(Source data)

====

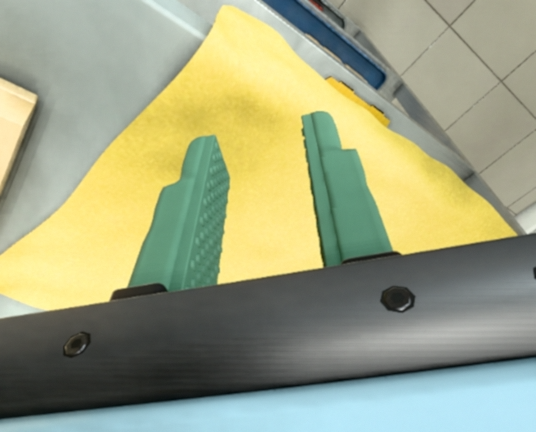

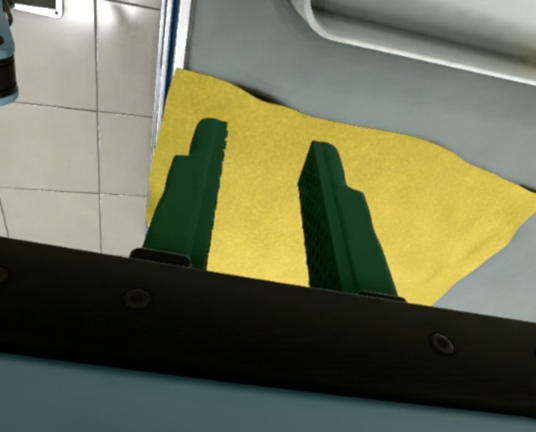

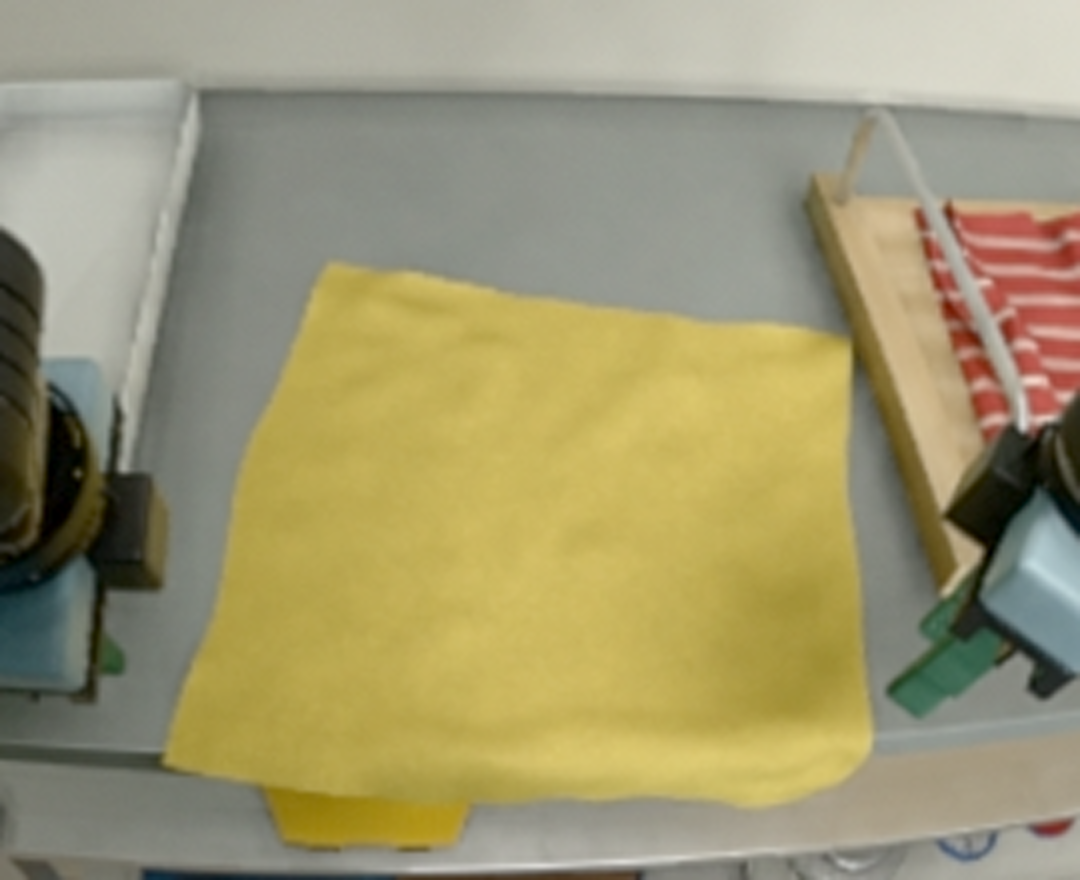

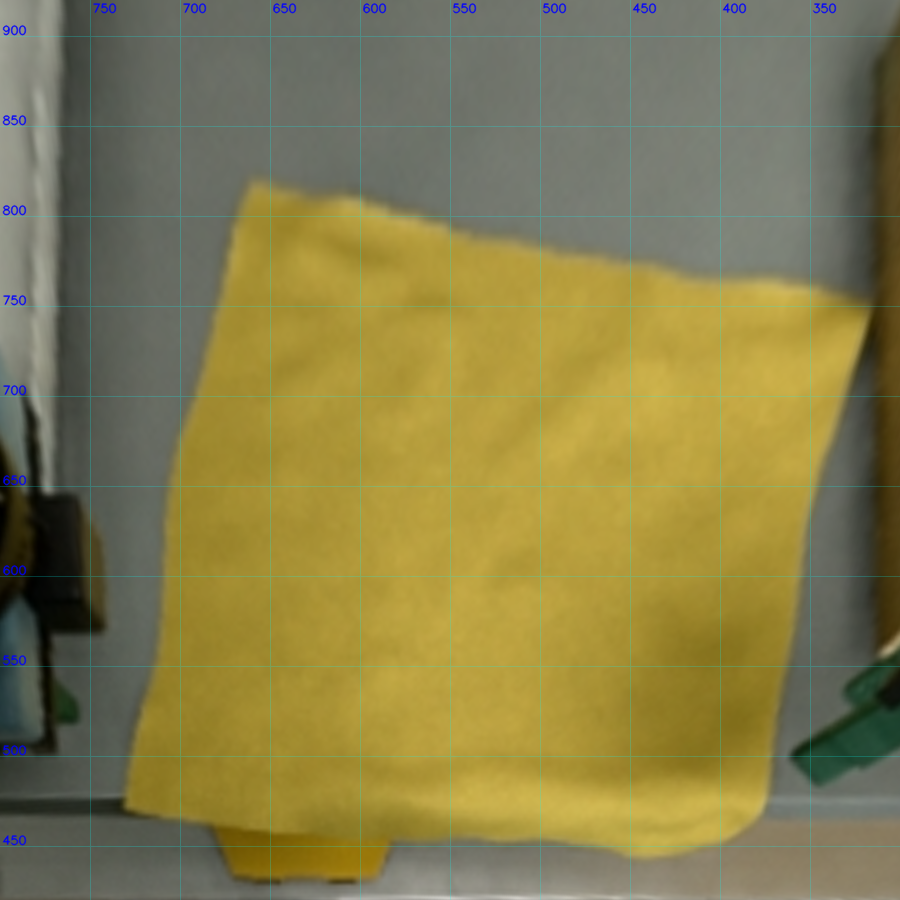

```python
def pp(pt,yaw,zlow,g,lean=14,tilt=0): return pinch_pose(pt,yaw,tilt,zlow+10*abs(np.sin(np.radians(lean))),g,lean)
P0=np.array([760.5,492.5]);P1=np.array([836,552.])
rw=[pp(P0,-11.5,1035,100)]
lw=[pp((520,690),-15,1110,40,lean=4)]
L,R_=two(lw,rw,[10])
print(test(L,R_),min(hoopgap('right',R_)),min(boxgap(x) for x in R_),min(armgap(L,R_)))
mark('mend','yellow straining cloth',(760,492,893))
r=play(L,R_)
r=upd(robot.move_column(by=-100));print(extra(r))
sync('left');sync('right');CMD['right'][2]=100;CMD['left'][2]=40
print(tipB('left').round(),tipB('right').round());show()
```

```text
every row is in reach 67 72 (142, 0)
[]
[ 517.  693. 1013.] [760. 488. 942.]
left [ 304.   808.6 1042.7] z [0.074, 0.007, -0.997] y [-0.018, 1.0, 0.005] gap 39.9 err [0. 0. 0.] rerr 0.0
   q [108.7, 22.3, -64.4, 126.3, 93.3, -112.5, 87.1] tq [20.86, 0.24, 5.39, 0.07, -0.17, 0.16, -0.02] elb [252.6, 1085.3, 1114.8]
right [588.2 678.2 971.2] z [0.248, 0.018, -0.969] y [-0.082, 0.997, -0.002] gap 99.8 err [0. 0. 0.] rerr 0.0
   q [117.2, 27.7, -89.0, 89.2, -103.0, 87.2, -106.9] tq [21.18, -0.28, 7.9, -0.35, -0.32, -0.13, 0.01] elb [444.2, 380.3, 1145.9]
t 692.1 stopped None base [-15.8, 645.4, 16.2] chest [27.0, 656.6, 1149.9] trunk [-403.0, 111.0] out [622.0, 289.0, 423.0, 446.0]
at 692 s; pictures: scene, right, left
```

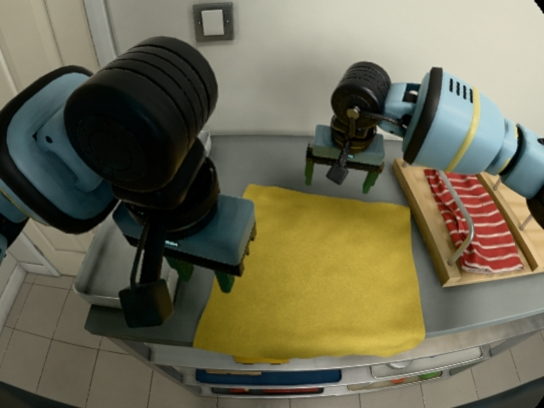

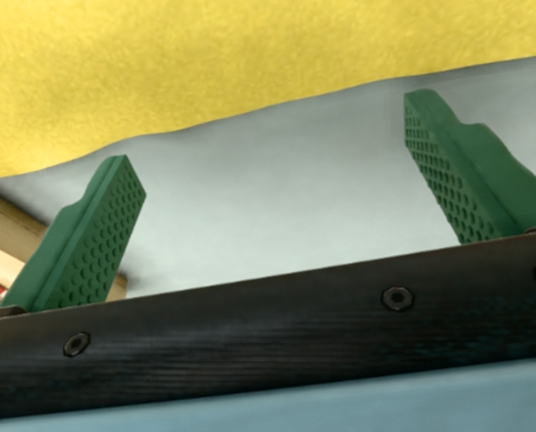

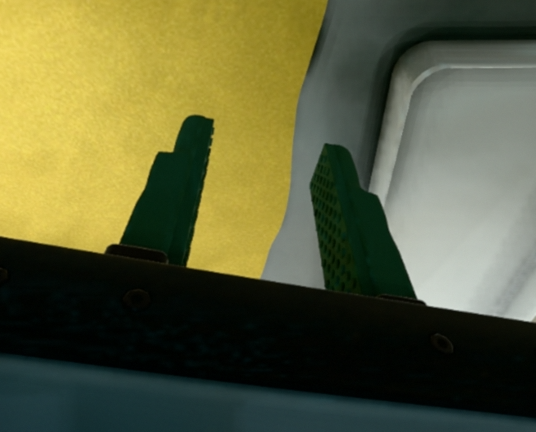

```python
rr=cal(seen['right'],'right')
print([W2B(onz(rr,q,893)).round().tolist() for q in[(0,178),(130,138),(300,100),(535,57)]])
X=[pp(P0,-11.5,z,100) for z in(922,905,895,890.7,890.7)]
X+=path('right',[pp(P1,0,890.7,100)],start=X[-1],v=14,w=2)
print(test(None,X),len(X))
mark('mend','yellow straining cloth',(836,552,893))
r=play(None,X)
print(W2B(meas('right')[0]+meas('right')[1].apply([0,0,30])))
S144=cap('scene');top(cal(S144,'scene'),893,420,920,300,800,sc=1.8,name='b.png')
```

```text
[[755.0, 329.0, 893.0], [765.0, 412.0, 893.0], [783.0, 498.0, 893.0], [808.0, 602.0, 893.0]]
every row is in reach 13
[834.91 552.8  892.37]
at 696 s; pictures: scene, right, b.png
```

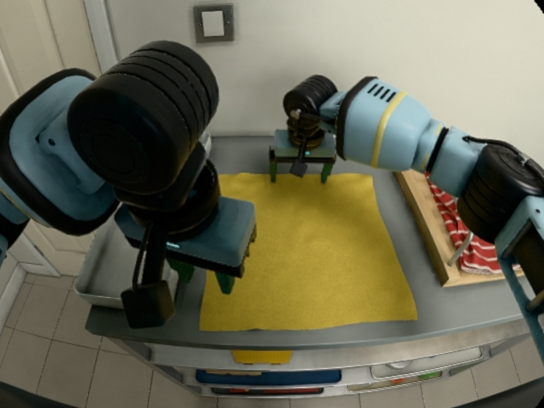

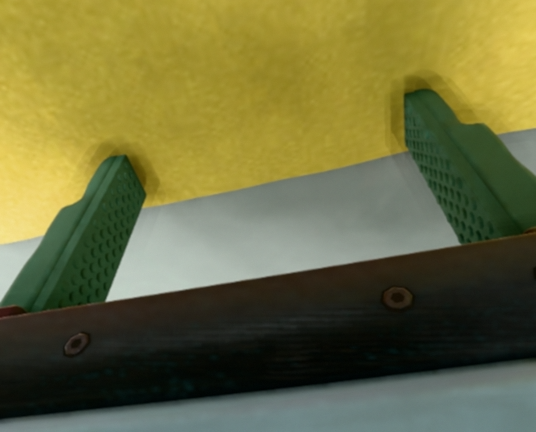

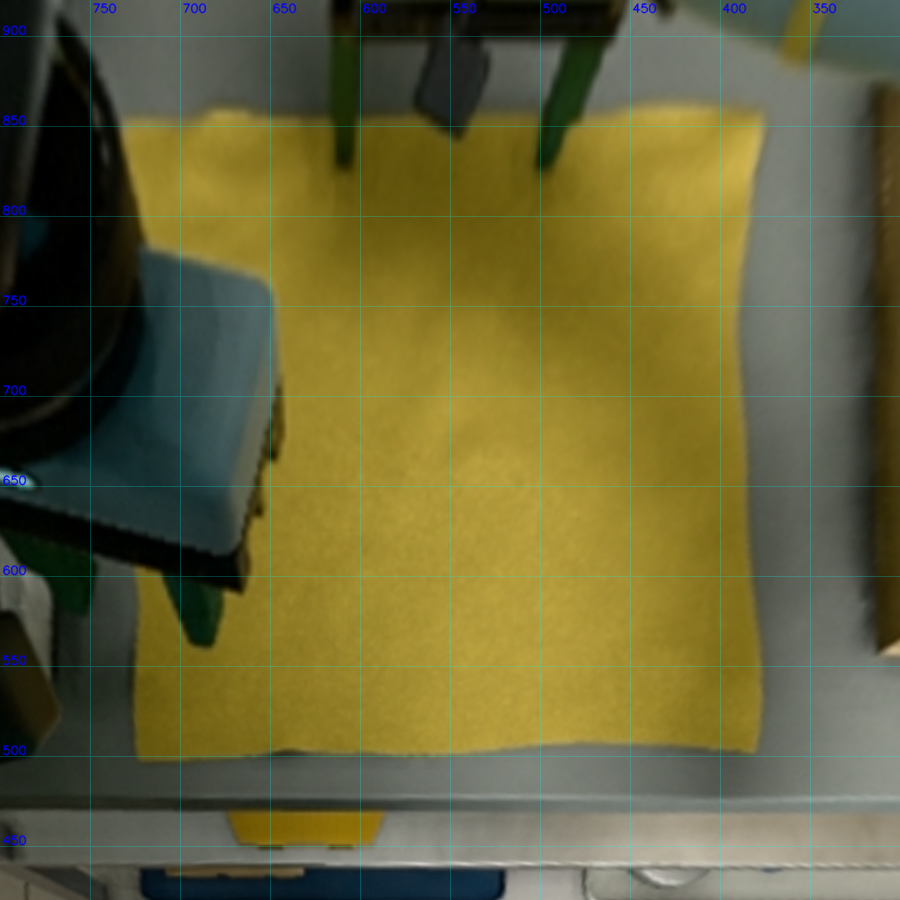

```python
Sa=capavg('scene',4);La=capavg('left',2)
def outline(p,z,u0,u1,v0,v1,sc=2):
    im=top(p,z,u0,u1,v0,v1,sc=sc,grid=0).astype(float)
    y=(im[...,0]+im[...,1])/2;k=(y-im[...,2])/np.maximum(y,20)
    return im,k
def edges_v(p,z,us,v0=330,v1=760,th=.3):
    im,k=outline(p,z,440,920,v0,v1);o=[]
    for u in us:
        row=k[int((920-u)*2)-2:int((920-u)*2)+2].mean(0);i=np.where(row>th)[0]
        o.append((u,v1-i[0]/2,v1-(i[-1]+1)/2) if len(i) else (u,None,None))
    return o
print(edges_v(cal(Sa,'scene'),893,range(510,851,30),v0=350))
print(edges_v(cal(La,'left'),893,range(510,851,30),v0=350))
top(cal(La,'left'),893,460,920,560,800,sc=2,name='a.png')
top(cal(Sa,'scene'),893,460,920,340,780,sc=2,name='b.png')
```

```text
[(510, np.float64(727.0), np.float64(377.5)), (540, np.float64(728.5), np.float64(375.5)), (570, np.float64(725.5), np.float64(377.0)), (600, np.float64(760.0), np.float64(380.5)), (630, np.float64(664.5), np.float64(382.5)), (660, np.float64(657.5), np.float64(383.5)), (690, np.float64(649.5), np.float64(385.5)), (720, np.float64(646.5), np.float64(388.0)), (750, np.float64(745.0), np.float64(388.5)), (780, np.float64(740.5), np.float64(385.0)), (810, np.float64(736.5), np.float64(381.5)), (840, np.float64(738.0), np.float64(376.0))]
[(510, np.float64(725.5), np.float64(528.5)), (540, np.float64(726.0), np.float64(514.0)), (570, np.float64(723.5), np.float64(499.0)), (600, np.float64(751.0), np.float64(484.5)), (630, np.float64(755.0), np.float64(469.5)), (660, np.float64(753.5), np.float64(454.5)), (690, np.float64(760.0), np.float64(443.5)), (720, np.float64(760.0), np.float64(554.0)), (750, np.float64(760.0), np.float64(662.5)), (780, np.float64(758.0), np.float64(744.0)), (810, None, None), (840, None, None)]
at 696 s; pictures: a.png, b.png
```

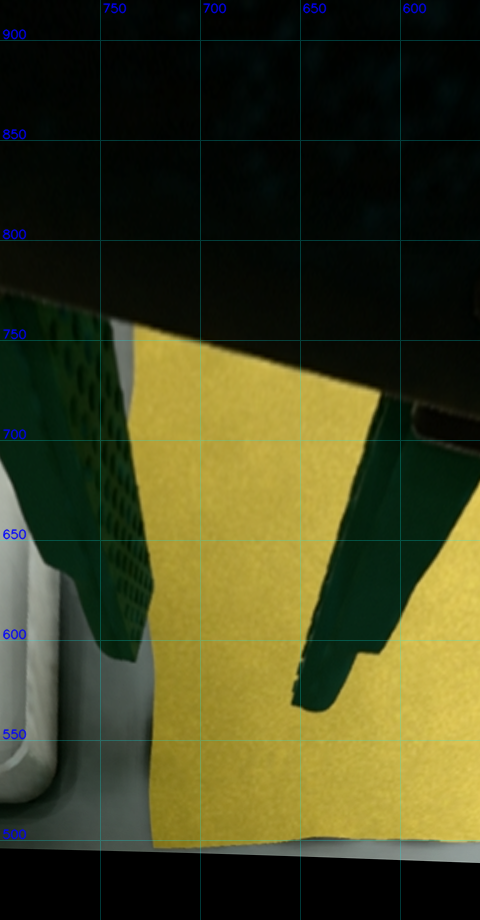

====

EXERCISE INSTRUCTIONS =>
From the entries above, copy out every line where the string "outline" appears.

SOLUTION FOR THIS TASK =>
def outline(p,z,u0,u1,v0,v1,sc=2):
    im,k=outline(p,z,440,920,v0,v1);o=[]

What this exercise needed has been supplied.